State Lawmakers Should Repeal Drug Paraphernalia Laws

State‐​level drug paraphernalia laws prevent people who use drugs from doing so safely. They prevent individuals from defending themselves against many of the risks of using drugs obtained in the black market. Some paraphernalia laws deny drug users access to fentanyl test strips, a vital means of screening drugs for contamination with the dangerous opioid responsible for the great majority of opioid‐​related overdose deaths. Some paraphernalia laws restrict people from purchasing or possessing clean needles and syringes. Drug paraphernalia laws also threaten to punish others involved in harm reduction, such as those attempting to help people who use illicit drugs. People risk incarceration if they give out or obtain clean needles and syringes, test strips to check for dangerous additives or contaminants in drugs obtained on the black market, or materials used to clean drug use equipment. Several paraphernalia laws prevent governmental and nongovernmental organizations from creating syringe services programs (SSPs), which some call “needle exchange” programs. These programs reduce the spread of HIV, hepatitis, other blood‐​borne infectious diseases, and soft tissue infections. More recently, they have proved helpful in reducing drug overdoses.

Federal law does not interfere with states’ operating or permitting privately run SSPs. However, many state drug paraphernalia laws prohibit them. Most states have carve‐​outs in their drug paraphernalia laws that authorize SSPs. Many of those carve‐​outs place restrictions on their number, the entities allowed to operate them, and conditions they must meet. Alaska is the only state without drug paraphernalia laws.

The Centers for Disease Control and Prevention endorses and promotes the implementation of syringe services programs with guidance and, in some cases, provides financial assistance to local jurisdictions. The World Health Organization, the American Medical Association, the American Public Health Association, the American Society of Addiction Medicine, and the American Psychiatric Association all support and encourage SSPs. The Substance Abuse and Mental Health Services Administration and the National Academies of Sciences, Engineering, and Medicine endorse SSPs. Former U.S. surgeon general Jerome Adams, who served during the Trump administration, gave many public presentations in support of SSPs.

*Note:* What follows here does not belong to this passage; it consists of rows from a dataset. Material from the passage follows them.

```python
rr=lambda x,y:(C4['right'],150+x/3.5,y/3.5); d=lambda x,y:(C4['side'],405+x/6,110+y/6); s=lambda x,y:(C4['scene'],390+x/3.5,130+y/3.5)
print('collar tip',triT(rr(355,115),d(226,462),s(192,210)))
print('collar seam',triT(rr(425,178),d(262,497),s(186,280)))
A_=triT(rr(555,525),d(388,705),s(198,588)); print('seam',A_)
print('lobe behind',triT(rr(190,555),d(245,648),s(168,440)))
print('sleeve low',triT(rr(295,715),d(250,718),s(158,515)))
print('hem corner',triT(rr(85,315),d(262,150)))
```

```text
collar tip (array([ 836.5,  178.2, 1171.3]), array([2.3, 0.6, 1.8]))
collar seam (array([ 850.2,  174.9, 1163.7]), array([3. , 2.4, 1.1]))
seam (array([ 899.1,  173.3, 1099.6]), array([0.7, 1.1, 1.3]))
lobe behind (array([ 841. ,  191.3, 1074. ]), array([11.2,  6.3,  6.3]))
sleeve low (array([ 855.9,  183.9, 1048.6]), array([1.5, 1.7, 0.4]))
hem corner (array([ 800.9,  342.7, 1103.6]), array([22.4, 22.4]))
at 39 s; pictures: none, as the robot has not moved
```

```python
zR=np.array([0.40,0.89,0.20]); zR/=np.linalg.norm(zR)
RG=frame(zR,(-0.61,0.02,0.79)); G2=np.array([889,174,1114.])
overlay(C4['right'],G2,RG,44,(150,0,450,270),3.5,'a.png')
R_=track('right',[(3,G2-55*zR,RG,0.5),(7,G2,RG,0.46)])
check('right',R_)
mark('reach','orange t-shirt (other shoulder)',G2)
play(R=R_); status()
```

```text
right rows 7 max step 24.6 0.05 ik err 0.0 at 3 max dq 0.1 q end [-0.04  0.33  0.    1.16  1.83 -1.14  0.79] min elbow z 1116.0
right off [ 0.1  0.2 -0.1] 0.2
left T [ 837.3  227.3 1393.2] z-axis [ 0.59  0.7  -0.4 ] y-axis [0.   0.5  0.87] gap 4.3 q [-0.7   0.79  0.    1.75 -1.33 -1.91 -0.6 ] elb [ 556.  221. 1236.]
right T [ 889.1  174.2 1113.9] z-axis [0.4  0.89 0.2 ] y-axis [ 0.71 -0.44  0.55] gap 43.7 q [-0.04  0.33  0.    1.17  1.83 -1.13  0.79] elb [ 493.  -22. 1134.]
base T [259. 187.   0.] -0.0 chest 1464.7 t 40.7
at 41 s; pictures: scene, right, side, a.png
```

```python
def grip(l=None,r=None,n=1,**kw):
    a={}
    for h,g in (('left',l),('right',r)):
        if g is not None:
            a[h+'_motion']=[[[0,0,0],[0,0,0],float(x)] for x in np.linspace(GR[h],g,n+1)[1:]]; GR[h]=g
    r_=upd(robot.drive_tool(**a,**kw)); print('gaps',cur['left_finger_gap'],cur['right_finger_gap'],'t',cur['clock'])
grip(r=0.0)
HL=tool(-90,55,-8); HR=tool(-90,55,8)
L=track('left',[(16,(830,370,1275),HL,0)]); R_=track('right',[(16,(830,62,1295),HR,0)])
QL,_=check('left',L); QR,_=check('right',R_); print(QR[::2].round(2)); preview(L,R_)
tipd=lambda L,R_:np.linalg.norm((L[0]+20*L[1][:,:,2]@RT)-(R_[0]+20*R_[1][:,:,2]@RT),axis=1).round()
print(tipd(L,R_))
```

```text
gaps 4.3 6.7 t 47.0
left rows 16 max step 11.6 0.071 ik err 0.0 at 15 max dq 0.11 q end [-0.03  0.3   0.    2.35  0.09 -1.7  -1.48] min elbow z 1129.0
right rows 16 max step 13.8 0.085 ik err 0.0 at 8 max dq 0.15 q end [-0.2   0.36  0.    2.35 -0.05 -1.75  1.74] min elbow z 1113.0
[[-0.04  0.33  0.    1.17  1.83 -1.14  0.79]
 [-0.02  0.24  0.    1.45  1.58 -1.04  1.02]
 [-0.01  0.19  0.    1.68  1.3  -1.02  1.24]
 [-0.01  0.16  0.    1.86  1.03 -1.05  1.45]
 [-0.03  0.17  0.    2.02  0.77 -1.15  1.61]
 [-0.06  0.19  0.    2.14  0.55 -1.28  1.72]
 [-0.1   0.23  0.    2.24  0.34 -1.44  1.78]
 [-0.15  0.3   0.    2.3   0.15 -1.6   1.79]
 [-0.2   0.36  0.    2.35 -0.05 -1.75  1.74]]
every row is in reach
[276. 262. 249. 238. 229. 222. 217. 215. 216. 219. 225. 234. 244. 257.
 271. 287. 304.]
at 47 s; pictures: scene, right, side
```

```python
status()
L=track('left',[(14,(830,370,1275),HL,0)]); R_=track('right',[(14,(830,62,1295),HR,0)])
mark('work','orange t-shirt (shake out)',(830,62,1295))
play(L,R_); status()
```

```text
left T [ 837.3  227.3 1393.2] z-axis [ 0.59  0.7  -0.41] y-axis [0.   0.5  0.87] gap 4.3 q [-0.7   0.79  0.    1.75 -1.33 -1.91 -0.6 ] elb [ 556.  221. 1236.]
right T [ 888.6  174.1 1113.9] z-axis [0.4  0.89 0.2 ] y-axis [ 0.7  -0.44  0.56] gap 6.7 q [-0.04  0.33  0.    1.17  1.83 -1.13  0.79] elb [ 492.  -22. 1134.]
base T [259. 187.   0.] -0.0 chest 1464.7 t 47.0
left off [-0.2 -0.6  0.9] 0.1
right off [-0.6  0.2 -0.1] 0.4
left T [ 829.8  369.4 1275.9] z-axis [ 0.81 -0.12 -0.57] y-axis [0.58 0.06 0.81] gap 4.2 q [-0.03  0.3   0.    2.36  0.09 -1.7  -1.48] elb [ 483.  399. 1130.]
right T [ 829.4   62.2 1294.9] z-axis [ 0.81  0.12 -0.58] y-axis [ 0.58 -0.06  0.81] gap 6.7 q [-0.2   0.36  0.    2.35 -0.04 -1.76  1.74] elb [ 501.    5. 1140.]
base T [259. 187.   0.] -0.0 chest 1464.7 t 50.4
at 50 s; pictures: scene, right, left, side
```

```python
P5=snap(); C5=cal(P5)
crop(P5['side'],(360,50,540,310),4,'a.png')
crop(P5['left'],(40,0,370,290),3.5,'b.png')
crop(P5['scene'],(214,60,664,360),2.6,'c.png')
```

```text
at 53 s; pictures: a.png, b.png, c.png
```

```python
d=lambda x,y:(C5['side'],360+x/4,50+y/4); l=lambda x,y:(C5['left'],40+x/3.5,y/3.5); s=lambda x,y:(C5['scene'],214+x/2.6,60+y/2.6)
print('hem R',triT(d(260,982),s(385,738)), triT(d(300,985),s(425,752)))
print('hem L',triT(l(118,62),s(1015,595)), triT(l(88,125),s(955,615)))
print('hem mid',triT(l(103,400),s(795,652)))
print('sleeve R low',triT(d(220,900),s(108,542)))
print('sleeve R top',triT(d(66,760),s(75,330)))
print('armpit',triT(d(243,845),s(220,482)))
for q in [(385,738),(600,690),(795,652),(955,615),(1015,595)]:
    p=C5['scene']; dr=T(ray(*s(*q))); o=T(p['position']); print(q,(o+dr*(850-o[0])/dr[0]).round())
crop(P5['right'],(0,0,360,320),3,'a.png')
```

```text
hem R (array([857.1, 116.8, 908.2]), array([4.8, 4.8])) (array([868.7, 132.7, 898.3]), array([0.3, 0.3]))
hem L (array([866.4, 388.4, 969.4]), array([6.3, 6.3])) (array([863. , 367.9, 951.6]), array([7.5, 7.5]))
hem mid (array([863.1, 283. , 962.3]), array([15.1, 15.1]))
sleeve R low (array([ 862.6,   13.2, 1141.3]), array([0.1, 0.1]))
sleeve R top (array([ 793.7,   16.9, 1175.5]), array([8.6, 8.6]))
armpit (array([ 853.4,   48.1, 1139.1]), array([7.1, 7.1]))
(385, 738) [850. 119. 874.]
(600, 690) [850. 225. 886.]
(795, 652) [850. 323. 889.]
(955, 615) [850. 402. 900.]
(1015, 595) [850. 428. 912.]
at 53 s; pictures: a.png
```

State lawmakers should emulate Alaska and eliminate their states’ drug paraphernalia laws so that harm‐​reduction organizations can effectively implement lifesaving measures.

Conclusion

For over 100 years, our drug laws surrounding opioids have pushed users to consume more dangerous drugs and have denied them the harm‐​reduction goods and programs that could not only save their lives but help them recover. It’s time to treat opioid use disorder like alcoholism, with care rather than neglect and callousness.

Suggested Readings

Burrus, Trevor. “Imagining a World without the War on Drugs.” In Visions of Liberty, edited by Aaron Ross Powell and Paul Matzko, chap. 6. Washington: Cato Institute, 2020.

Hari, Johann. Chasing the Scream: The First and Last Days of the War on Drugs. New York: Bloomsbury, 2015.

Hart, Carl L. Drug Use for Grown‐​Ups: Chasing Liberty in the Land of Fear. New York: Penguin Press, 2021.

Singer, Jeffrey A. “Harm Reduction: Shifting from a War on Drugs to a War on Drug‐​Related Deaths.” Cato Institute Policy Analysis no. 858, December 13, 2018.

Szalavitz, Maia. Unbroken Brain: A Revolutionary Way of Understanding Addiction. New York: St. Martin’s Press, 2016.

———. Undoing Drugs: The Untold Story of Harm Reduction and the Future of Addiction. New York: Hachette Go, 2021.